Aymen Hussein comemorando um gol com a camisa da seleção do Iraque
Imagem: Divulgação / Reprodução

Aymen Hussein, centroavante da seleção do Iraque, foi o autor do gol do país na estreia da Copa do Mundo de 2026 e vive uma trajetória marcada por perdas, violência e um incidente de segurança que quase lhe impediu de jogar. O atacante, que se destacou ao garantir a vaga do Iraque na repescagem, foi detido por cerca de sete horas ao chegar ao Aeroporto Internacional O’Hare, em Chicago, segundo relatos da imprensa iraquiana. As autoridades de imigração o submeteram a longo interrogatório antes de liberá‑lo para se juntar à delegação. Hussein carrega ainda o trauma de ter perdido o pai, assassinado pelo grupo Al Qaeda, e de ter um irmão sequestrado pelo Estado Islâmico.

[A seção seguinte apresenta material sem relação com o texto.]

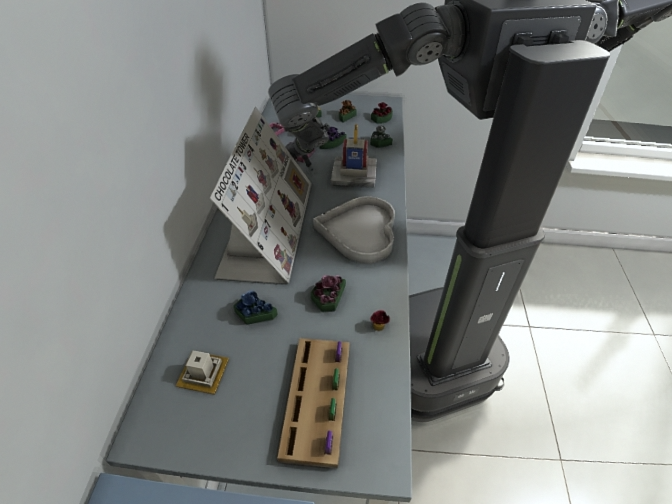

Detenção em Chicago e rotina de seleção

O episódio em O’Hare deixou a delegação preocupada: autoridades locais teriam confundido Hussein com outro cidadão iraquiano durante os procedimentos de verificação, o que motivou o interrogatório prolongado. Depois da liberação, o atacante seguiu para os treinos e entrou em campo na estreia do Mundial, mostrando profissionalismo apesar do desgaste. A história da detenção viralizou entre torcedores e lembranças de abusos que muitos jogadores de países em conflito já enfrentaram. Para a equipe técnica, a prioridade foi recuperar o jogador fisicamente e mentalmente para as partidas seguintes.

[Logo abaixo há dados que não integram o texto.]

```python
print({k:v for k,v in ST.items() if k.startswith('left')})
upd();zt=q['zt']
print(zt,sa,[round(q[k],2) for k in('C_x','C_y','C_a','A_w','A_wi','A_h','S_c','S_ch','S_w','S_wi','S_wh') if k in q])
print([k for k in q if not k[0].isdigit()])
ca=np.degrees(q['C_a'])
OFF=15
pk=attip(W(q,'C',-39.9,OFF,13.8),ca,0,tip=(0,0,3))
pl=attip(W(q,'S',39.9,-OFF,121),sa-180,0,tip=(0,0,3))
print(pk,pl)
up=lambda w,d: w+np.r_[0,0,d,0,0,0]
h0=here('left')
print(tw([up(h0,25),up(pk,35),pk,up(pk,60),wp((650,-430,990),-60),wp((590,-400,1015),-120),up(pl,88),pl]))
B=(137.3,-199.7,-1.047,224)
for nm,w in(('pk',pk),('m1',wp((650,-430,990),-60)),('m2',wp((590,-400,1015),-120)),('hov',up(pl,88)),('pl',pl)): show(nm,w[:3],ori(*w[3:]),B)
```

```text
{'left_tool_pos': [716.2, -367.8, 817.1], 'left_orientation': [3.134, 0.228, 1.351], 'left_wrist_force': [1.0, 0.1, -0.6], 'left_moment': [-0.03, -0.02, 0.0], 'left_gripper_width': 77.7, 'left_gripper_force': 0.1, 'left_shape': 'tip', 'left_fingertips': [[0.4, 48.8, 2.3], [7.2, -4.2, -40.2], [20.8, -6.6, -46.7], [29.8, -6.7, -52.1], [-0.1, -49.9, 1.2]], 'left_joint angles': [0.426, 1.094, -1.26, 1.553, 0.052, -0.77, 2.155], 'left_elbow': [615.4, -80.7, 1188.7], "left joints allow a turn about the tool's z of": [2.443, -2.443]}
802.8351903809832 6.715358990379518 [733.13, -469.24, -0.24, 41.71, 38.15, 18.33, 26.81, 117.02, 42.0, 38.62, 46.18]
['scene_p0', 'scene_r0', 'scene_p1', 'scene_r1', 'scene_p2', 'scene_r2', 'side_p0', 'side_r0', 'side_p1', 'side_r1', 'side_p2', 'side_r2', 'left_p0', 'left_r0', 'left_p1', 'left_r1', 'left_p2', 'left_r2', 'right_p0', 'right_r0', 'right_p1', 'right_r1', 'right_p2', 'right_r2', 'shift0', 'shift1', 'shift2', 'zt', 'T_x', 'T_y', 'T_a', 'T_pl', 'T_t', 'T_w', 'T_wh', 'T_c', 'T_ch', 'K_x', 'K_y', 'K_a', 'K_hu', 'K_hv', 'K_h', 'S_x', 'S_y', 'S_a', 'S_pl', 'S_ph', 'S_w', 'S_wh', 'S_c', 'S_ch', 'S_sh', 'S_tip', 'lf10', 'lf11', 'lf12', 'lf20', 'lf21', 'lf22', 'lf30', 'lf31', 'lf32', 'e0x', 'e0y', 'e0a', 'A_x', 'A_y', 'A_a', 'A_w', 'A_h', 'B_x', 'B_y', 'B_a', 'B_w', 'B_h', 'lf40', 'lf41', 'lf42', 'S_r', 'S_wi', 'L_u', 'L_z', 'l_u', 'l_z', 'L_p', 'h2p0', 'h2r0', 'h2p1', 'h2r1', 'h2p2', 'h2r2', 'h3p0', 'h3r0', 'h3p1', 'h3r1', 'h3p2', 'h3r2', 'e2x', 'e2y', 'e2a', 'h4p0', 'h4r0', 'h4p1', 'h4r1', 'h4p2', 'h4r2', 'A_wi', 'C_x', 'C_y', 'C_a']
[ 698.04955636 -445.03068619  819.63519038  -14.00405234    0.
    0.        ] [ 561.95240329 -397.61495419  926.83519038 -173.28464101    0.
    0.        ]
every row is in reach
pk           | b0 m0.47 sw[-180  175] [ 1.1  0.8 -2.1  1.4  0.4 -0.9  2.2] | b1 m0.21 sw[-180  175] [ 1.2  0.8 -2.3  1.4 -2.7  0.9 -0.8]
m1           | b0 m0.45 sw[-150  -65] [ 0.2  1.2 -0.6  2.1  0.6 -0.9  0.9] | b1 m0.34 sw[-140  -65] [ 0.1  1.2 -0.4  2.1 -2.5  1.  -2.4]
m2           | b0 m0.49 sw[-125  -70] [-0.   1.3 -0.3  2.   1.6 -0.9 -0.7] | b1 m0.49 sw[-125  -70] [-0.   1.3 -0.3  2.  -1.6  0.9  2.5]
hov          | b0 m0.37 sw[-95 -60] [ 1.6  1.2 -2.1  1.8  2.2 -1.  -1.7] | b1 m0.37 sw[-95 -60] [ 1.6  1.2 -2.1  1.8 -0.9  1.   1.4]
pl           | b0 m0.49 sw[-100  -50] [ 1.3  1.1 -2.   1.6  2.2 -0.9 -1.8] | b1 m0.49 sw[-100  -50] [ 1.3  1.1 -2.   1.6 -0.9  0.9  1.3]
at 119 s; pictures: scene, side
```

Histórico e significado esportivo

A trajetória de Hussein é parte central da narrativa do Iraque neste Mundial: o país voltou à Copa do Mundo após quatro décadas, e o centroavante é o principal nome dessa retomada. Artilheiro da seleção com 34 gols, Hussein marcou o gol decisivo na repescagem intercontinental, na vitória por 2 a 1 sobre a Bolívia, resultado que carimbou o retorno iraquiano à competição após 1986. Esse contexto transforma cada atuação do atacante em algo além do resultado: é a representação de uma seleção que superou crises e instabilidade para voltar ao mapa do futebol mundial. Para torcedores no Brasil, acostumados às histórias de superação que se desenrolam no Maracanã e em outros palcos, a presença do Iraque reforça a diversidade e a emoção do torneio.

O jogo contra a Noruega

Na estreia, Hussein abriu o placar com um gol que embalou a festa da sua torcida e mostrou que o jogador consegue transformar dor em rendimento dentro de campo. Pouco depois, Erling Haaland, atacante do Manchester City, aproveitou uma falha do goleiro iraquiano para igualar o placar, reenquadrando a partida em termos de favoritismo. O confronto expôs a capacidade de reação da seleção europeia e a resiliência do Iraque diante de adversidades dentro e fora das quatro linhas. No fim, a atuação do centroavante iraquiano foi celebrada como um capítulo importante da campanha do país na Copa.